With three weeks to go before the Falls Church City Council is slated to vote on its Fiscal Year 2014 budget, no one on the Council has yet tipped their hand on how they intend to handle the record increase in the School Board’s budget request.

Tonight’s joint City Council-School Board work session was supposed to be the showdown event that would define how a majority on the Council might vote, but much less a majority, no single Council member had a word to say on that specific matter.

Perhaps it was because the School Board, led by Chair Susan Kearney, came loaded to the teeth with detailed answers to all the 16 questions that the Council had presented them with to compel them to justify the 12.9 percent increase in funding. A detailed 28-page document replete with graphs and projections provided the background to the answers.
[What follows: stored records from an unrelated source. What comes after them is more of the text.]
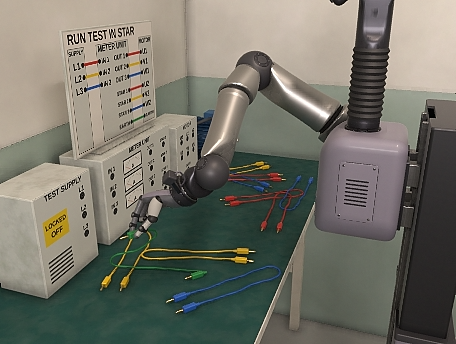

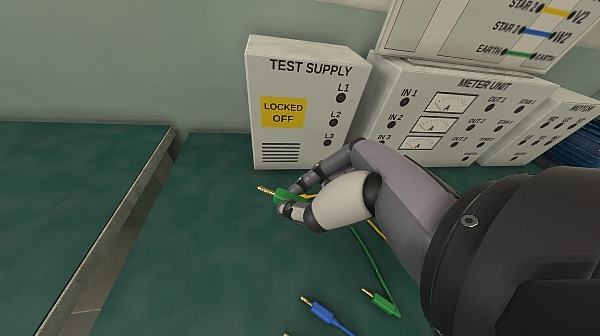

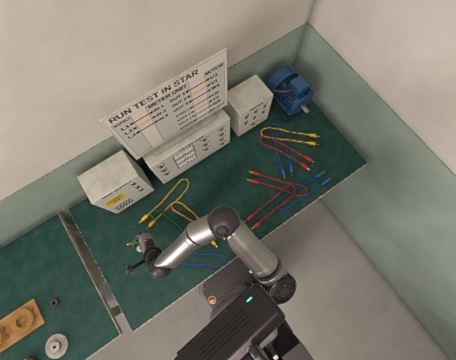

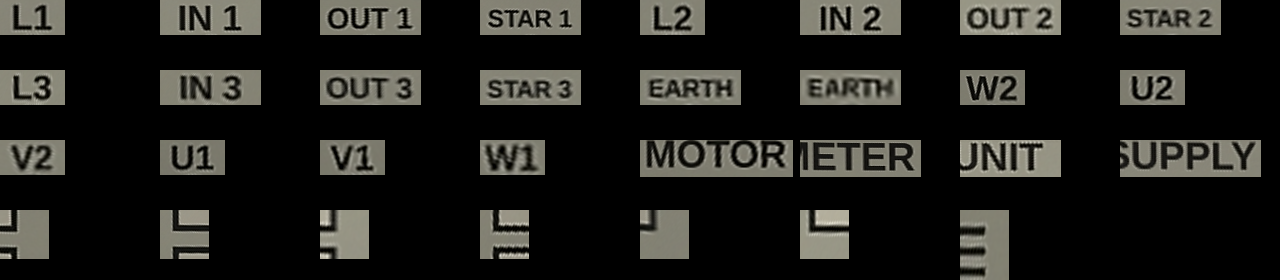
When it was all over, all that Mayor Nader Baroukh could say was to caution the Council that the time is running short for some decisions.
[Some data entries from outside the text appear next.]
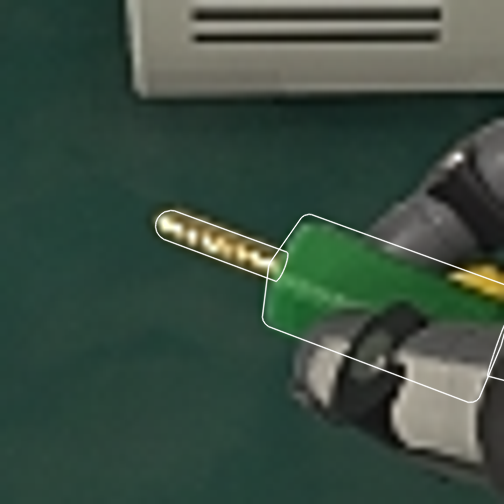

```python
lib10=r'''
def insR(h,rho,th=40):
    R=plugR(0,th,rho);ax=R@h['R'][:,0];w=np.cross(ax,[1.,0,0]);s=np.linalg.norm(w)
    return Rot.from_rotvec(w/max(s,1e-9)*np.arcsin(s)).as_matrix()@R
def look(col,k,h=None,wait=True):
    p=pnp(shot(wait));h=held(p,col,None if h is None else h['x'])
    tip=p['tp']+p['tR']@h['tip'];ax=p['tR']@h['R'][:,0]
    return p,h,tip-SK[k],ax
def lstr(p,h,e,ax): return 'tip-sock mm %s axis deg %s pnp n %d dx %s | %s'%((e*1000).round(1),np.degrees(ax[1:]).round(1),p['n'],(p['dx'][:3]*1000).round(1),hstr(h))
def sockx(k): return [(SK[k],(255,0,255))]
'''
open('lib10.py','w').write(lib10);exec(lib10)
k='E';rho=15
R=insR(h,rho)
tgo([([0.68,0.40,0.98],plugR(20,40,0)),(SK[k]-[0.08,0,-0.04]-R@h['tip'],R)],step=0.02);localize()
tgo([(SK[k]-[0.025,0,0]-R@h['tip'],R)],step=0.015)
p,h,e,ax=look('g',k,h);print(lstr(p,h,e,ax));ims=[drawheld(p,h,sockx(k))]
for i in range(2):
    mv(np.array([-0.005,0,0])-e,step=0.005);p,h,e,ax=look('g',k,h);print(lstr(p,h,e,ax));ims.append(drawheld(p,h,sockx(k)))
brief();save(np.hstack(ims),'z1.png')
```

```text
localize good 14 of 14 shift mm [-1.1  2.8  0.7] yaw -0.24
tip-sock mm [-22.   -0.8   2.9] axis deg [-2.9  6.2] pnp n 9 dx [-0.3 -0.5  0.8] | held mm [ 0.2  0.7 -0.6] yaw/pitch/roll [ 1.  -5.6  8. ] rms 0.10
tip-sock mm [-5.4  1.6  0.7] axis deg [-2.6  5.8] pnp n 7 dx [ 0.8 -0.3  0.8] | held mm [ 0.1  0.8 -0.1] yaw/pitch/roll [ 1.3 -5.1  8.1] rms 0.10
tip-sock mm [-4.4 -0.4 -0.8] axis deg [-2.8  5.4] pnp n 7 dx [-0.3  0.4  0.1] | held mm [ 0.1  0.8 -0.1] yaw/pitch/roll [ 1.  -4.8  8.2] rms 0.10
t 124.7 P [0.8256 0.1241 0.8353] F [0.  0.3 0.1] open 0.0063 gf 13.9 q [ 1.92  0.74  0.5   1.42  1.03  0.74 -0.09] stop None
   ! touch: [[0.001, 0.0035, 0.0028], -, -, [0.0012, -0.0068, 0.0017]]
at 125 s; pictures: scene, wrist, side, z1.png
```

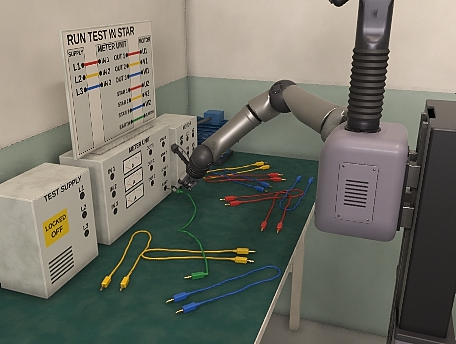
By far the most vocal of the Council members, Ira Kaylin, himself refused to draw any conclusions from the meeting. “We just got this information and need to read more before we can comment,” he said.

This was a far tamer Kaylin than when he lashed out at the Schools’ Chief Financial Officer Hunter Kimble for Kimble’s analysis of the Virginia Retirement Fund (VRS) situation last month. This time, the Schools came armed with a statement from the chief financial officer of the VRS corroborating Kimble’s analysis. Kaylin had been so upset at Kimble’s analysis earlier that he said it called just about everything the Schools were arguing into question.

But the bottom line that has been strongly defended by Kearney, School Superintendent Dr. Toni Jones and other School Board members tonight was the undisputed fact that there are 496 more students in the system now that there were five years ago, a 25 percent jump adding up to almost the total enrollment at the Thomas Jefferson School.